My testosterone was asking me a simple question however… "what is the harm in one night alone with a pretty girl?! You never have to see her again, she is perfectly willing…and she is probably far less demanding then Karin or and you don't have to travel to get to her like you do with Yuuko. Take the chance Sasuke…it couldn't hurt"

Of course, it could hurt. It would provide Sakura with a false illusion that I had some feeling for her inside. She seemed to be easily persuaded by the smallest of notions. I was not going to give her a big notion to believe I cared. Luckily I awoke to find my chakra back in tact.

Sakura was up against the wall, Im not sure how she got all the way across the room, but she hadn't notice me sit up.
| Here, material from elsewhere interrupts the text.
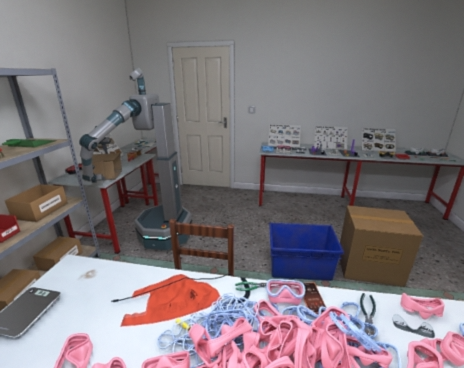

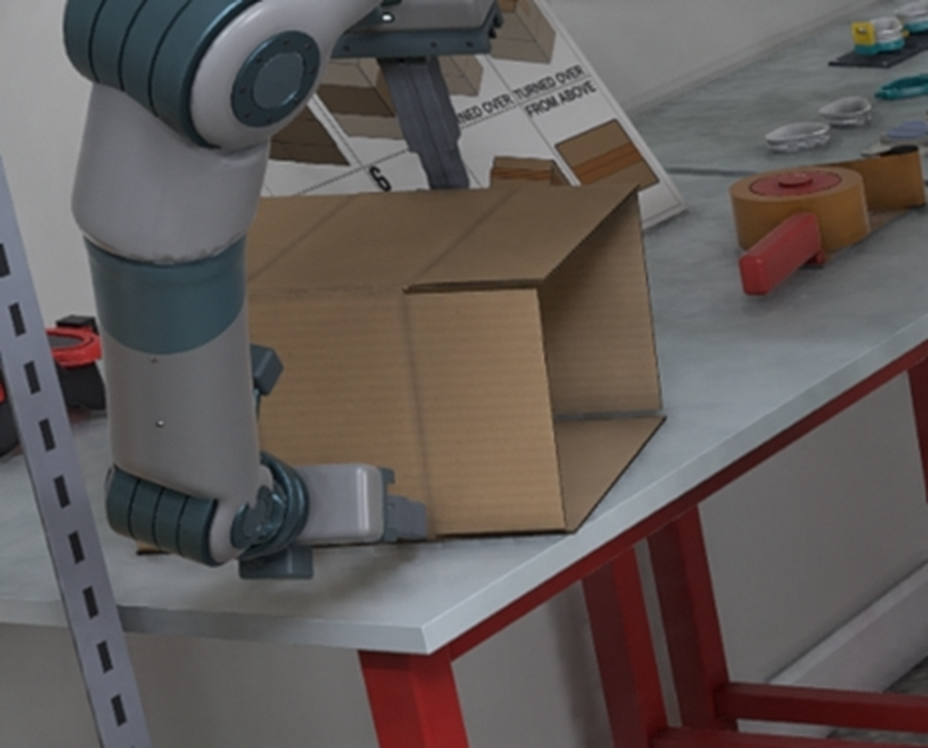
Sweat beaded down her forehead as blood ran from her lips as it was spattered across the floor. Obviously she had coughed it. She was holding her stomach…something inside made me think how pathetic she looked. Wasn't she supposed to be a medical ninja, and here she couldn't even deal with pregnancy. Yes she was weak…so was her mind, weak. She had always cried and it had never ceased to annoy me. Yet I remembered back to the rage I felt when I had awoken last time to find her beaten and bruised protecting us. Sakura had a strong spirit…something many people lacked, and sometimes something I wondered if I lacked as well.
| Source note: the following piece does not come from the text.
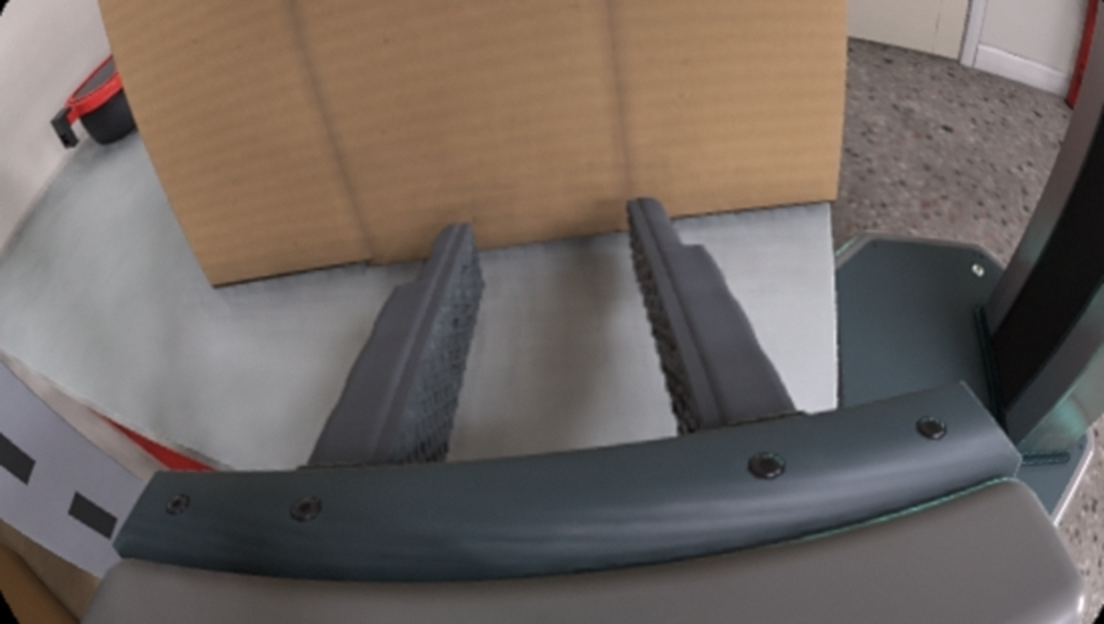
Perfect. My eyes ignited and I felt the power surge through my body. Sakura was another weak ninja, fighting for a lost cause. When would she grow up and learn that her efforts where futile and the dreams of children. She was weak, I was going to show her that…maybe killing her now would allow her some peace of mind.
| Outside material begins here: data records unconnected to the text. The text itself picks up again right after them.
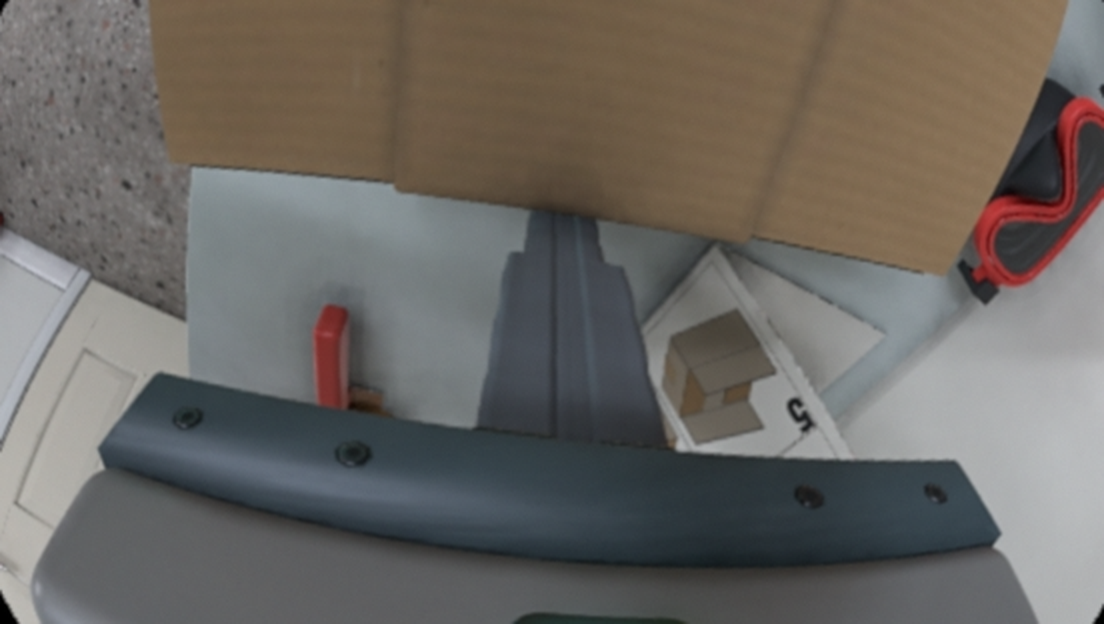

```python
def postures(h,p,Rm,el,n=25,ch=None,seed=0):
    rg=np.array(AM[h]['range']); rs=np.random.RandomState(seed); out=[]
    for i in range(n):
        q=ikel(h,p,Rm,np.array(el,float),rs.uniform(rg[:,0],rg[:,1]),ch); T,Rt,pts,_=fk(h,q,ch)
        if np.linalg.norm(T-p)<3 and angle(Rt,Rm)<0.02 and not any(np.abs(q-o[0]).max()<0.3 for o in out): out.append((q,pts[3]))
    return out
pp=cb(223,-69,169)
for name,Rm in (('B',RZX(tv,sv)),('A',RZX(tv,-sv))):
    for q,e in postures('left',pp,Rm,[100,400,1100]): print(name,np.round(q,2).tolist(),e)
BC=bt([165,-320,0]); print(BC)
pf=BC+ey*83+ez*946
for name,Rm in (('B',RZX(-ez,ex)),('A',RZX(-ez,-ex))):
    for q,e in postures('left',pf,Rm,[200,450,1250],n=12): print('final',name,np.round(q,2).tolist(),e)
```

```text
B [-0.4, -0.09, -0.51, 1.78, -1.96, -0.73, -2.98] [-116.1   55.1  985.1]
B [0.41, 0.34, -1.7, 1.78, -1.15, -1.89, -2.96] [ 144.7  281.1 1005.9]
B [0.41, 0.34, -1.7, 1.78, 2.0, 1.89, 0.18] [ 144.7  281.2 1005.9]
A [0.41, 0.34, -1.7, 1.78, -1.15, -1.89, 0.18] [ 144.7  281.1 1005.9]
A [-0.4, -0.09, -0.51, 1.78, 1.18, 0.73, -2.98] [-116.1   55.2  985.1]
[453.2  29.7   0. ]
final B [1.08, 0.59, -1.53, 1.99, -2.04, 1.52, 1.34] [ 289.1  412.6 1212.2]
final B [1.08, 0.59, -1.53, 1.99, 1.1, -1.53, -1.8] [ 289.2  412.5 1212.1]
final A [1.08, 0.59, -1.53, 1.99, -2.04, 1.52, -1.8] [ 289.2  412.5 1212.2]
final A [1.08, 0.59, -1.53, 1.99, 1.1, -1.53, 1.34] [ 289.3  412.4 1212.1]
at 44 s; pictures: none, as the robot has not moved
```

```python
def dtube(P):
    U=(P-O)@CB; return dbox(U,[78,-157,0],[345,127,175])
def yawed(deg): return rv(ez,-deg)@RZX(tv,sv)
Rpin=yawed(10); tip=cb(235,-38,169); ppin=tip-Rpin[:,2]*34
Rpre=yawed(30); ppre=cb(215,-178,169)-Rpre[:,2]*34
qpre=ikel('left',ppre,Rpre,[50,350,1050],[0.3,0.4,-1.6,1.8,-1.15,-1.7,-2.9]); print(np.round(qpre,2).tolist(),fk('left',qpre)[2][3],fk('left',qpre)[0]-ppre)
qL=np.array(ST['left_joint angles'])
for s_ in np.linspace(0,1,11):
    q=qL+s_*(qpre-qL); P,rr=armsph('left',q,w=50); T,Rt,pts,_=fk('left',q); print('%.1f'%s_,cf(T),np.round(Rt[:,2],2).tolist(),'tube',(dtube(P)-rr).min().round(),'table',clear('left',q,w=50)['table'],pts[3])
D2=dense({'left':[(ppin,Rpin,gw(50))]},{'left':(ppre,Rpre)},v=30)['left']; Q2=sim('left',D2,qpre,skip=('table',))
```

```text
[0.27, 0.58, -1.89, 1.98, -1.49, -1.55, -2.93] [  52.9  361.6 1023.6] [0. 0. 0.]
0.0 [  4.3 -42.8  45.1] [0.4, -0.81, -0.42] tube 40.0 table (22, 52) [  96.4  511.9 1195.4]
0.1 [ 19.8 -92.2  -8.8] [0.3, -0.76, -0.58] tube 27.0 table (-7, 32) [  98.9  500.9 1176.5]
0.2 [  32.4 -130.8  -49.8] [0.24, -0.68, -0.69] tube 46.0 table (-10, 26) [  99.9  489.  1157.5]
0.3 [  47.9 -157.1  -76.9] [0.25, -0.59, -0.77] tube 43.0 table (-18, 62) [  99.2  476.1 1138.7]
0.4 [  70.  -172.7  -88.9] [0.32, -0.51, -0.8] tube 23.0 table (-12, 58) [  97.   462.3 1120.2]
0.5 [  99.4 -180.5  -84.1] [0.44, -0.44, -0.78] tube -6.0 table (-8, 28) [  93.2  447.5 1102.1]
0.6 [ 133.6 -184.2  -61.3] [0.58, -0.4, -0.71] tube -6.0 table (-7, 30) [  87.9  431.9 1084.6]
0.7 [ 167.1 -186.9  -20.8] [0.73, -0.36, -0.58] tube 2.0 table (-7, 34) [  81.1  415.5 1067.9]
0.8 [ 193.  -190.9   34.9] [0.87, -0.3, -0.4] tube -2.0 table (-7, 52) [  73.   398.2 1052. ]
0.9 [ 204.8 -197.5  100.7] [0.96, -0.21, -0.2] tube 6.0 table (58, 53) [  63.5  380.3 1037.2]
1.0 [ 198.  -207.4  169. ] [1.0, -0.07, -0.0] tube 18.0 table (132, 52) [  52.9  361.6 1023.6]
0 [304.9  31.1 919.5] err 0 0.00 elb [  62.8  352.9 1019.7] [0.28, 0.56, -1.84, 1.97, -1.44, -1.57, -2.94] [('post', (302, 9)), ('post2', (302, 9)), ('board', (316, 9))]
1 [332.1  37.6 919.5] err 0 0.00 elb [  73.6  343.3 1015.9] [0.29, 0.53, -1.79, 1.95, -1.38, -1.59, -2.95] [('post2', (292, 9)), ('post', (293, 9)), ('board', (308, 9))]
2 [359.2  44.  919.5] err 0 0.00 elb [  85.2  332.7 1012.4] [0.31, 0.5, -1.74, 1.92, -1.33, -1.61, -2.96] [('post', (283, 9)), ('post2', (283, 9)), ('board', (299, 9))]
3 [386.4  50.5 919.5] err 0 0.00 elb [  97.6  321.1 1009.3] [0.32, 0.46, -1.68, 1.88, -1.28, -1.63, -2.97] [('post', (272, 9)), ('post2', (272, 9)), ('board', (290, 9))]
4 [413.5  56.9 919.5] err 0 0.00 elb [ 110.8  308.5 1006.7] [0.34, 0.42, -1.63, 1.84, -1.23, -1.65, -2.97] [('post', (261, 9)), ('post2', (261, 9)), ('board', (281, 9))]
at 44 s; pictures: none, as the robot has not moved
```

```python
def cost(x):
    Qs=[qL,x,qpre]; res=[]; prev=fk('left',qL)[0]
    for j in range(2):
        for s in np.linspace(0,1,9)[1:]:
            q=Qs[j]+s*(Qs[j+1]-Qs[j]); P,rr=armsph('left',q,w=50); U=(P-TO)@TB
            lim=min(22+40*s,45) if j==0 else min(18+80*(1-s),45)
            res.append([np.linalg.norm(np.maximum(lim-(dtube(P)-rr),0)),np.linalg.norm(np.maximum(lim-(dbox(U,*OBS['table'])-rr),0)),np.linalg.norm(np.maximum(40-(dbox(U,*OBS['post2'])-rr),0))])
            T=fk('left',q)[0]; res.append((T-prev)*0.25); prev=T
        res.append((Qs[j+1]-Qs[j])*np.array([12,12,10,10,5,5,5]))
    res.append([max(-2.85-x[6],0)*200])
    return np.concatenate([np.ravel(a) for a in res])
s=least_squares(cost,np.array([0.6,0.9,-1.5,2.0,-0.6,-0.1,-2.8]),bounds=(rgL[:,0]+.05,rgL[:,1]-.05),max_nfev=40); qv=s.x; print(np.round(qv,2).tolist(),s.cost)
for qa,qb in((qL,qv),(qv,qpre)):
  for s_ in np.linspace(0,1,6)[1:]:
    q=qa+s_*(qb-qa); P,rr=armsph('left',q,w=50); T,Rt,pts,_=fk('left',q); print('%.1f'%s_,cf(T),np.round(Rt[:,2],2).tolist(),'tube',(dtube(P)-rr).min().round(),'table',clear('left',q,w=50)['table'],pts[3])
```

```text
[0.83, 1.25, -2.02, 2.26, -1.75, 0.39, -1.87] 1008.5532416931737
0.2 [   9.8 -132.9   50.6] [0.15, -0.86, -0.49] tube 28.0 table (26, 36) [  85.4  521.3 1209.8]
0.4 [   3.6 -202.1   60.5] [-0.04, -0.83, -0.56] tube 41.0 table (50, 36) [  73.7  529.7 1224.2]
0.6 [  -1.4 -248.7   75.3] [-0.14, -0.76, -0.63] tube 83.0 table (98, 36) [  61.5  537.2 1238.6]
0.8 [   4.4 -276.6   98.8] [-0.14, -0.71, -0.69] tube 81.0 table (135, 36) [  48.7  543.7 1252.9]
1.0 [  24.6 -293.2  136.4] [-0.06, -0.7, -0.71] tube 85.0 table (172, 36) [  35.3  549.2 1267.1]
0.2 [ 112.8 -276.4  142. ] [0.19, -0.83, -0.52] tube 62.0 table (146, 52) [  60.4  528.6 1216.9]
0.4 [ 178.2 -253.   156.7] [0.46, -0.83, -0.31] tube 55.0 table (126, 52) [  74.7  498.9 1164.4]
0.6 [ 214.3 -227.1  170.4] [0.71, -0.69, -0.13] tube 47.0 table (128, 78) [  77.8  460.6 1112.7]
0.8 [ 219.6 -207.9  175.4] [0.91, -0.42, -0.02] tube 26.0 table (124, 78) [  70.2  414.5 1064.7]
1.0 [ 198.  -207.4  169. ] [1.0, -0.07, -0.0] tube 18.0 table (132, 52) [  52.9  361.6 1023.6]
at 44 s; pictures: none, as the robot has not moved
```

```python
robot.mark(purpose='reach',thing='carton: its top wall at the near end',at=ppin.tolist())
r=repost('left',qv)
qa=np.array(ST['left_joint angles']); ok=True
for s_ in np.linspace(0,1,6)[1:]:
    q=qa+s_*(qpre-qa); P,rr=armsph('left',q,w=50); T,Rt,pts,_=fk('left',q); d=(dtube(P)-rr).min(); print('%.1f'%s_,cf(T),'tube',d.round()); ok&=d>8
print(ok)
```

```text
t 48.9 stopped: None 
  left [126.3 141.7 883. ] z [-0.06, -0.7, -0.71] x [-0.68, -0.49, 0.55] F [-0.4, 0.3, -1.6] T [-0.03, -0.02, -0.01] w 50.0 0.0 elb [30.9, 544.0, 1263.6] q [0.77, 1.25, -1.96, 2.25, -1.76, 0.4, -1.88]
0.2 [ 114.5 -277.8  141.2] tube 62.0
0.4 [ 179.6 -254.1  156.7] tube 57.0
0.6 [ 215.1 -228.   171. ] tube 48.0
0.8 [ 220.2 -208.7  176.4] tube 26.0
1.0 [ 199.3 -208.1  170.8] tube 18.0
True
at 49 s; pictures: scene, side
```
Amaterasus flames ignited. Sakura kicked the child back immediately coughing up blood. This would also be a good time to test my technique and see if I was ready to handle my brothers technique.

"You are still weak Sakura, …still so slow…still slowing everyone else down…still believing in lies and naive dreams that could only possibly belong to a child. This time…its over." I soothed perfectly. My patience had been worn down the last few days.

The morning had obviously just dawned, as light still filtered softly through the window. The room was dusty and dirty and it was obvious Sakura had been planning to leave, since her stuff was packed in a corner. Obviously her body attacking itself stopped her as she was headed out the door. I could imagine her opening the door as I lay still on the bed. She would give me that long forlorn look of lost love, then leave promising to save me one day. Sorry Sakura but that day happened the day I found out the truth, your vision of saving…is all wrong.

"KEIICHI NO!"

Amaterasu ignited the kid the moment I looked at him. A surge of power filled me and yet looking as the boy howled out in pain. My heart jumped. I could see he had been trying to attack me, trying so hard to avenge his mother, save her before she died. A flashback of the night of the Uchiha massacre hit me like a thousand boulders. Of course, my face remained emotionless.

The boys screams seemed to ignite an anger inside Sakura. Those flames could not be put out and would kill the boy in seconds. I couldn't care. Sakura wanted to share my pain, let her feel it all on her own as her own son died in front of her.

'hes not my son'

Before I had realized what was going on, a green light had broken my Amaterasu around the boy and forced my eyes back to normal. I felt an explosion and suddenly my hand let go of her throat. Sakura was reaching for the child…worry covering her face. The power surged through me…I felt it. And yet, I stared at the flames confused….

To be honest im not sure what happened…The entire morning had gone by in a blur in the first place.